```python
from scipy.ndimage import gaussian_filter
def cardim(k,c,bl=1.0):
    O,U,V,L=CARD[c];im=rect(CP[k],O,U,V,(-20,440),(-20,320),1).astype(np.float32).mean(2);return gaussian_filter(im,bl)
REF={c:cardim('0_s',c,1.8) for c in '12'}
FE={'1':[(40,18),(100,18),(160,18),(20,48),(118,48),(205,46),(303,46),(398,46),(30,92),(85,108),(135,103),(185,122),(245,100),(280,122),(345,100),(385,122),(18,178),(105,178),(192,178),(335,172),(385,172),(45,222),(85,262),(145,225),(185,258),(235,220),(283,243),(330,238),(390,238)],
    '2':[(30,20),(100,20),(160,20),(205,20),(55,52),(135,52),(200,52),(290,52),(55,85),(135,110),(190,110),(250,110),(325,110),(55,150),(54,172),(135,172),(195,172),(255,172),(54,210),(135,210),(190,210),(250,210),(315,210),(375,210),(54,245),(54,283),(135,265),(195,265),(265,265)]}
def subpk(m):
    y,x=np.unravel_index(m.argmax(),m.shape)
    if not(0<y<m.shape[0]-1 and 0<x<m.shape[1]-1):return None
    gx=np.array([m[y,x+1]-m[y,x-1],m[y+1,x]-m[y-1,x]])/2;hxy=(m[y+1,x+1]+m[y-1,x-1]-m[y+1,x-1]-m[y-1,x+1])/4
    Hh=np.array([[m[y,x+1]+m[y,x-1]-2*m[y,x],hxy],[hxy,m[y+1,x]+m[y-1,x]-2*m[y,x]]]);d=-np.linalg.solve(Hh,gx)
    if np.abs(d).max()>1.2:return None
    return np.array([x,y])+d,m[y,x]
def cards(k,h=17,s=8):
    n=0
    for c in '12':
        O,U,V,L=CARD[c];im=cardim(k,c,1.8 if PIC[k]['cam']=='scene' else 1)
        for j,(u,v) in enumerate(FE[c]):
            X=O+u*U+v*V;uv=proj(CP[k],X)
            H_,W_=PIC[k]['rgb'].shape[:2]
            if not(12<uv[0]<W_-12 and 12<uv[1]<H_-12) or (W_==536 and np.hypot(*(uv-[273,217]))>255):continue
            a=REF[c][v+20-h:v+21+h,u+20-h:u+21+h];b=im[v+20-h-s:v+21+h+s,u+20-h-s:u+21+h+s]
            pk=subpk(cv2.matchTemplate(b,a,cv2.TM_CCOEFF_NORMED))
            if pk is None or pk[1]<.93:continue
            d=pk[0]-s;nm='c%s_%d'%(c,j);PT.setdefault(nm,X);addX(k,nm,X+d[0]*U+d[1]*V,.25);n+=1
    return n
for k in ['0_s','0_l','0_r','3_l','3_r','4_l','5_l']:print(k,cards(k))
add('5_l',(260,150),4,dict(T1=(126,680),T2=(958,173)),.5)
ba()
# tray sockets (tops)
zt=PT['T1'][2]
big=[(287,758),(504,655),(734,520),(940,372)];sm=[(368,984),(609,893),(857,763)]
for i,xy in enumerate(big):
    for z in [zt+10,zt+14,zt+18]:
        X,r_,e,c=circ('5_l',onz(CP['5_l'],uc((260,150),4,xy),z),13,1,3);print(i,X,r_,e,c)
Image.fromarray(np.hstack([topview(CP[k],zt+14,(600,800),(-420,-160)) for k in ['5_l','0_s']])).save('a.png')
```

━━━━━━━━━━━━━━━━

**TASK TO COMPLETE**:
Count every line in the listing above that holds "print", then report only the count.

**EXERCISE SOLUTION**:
2